Here is a man who, in his latest book on the Israel-Palestine crisis, has found the elusive key to the problem. The mistake of Israel, he tells us (and tells us that he told the Israeli leadership) is to have moved away from God and the prophets and toward secularism. If you ever feel like a good laugh, just tell yourself that things would improve if only the Israeli government would be more Orthodox. Jimmy Carter will then turn his vacantly pious glare on you, as if to say that you just don't understand what it is to have a personal savior.
In the Carter years, the United States was an international laughingstock. This was not just because of the prevalence of his ghastly kin: the beer-sodden brother Billy, doing deals with Libyan President Muammar Qaddafi, and the grisly matriarch, Miz Lillian. It was not just because of the president's dire lectures on morality and salvation and his weird encounters with lethal rabbits and UFOs. It was not just because of the risible White House "Bible study" sessions run by Bert Lance and his other open-palmed Elmer Gantry pals from Georgia. It was because, whether in Afghanistan, Iran, or Iraq—still the source of so many of our woes—the Carter administration could not tell a friend from an enemy. His combination of naivete and cynicism—from open-mouthed shock at Leonid Brezhnev's occupation of Afghanistan to underhanded support for Saddam in his unsleeping campaign of megalomania—had terrible consequences that are with us still. It's hardly an exaggeration to say that every administration since has had to deal with the chaotic legacy of Carter's mind-boggling cowardice and incompetence.
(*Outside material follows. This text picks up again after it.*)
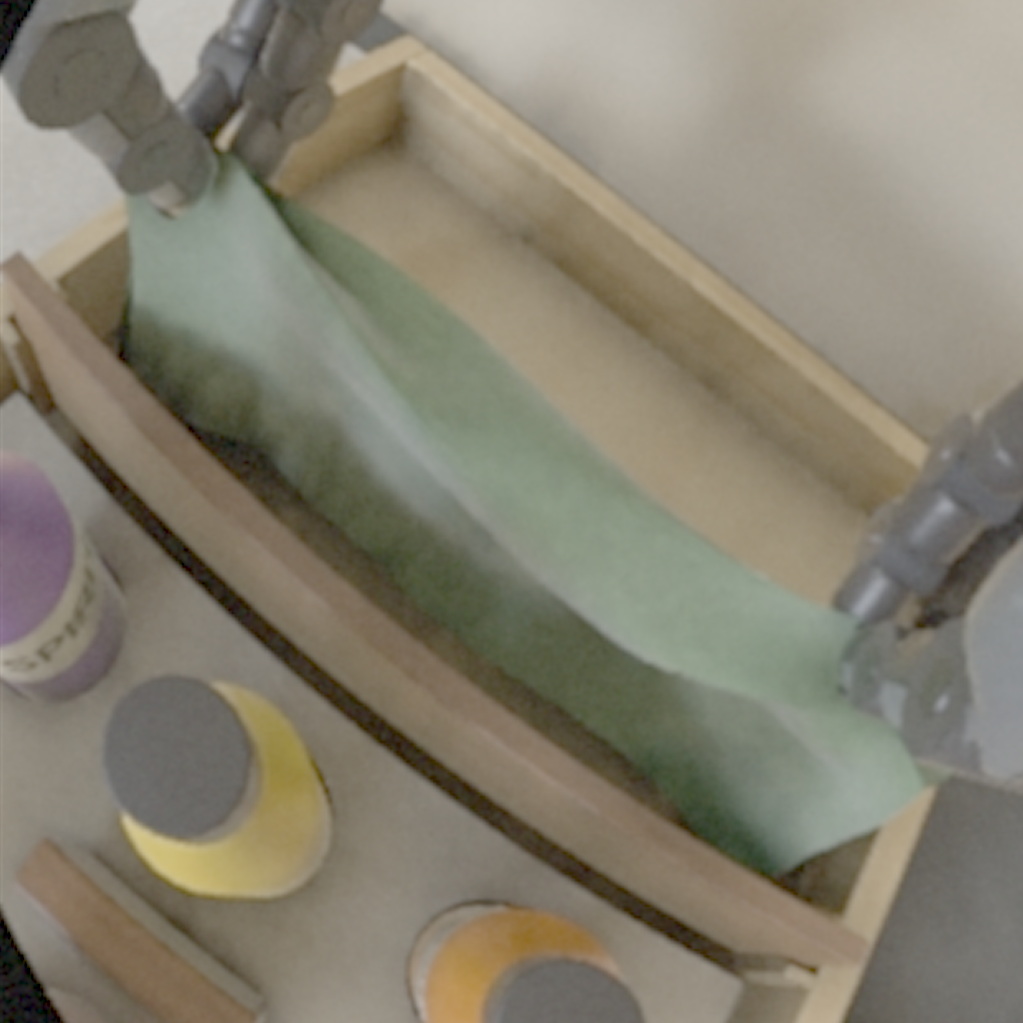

The quotation with which I began comes from an interview that he gave last week to the Arkansas Democrat-Gazette. He also went on the British Broadcasting Corporation to make spiteful and cheap remarks on the retirement of Prime Minister Tony Blair, calling him "loyal, blind, apparently subservient." Yes, that's right, Mr. Carter. Just the way to make friends and assert "America's basic values." Show us your peanut envy. Heap insults on a guest in Washington: a thrice-elected prime minister who was the first and strongest ally of the United States on the most awful day in its recent history. A man who was prepared to risk his own career to be counted as a friend. A man who was warning against the Taliban, against Slobodan Milosevic, and against Saddam Hussein when George Bush was only the governor of Texas. Leaders like that deserve a little respect even when they are wrong—but don't expect any generosity or courtesy from the purse-mouthed preacher man from Plains, who just purely knows he was right all along, and who, when that fails, can always point to the numberless godly victories that he won over the forces of evil.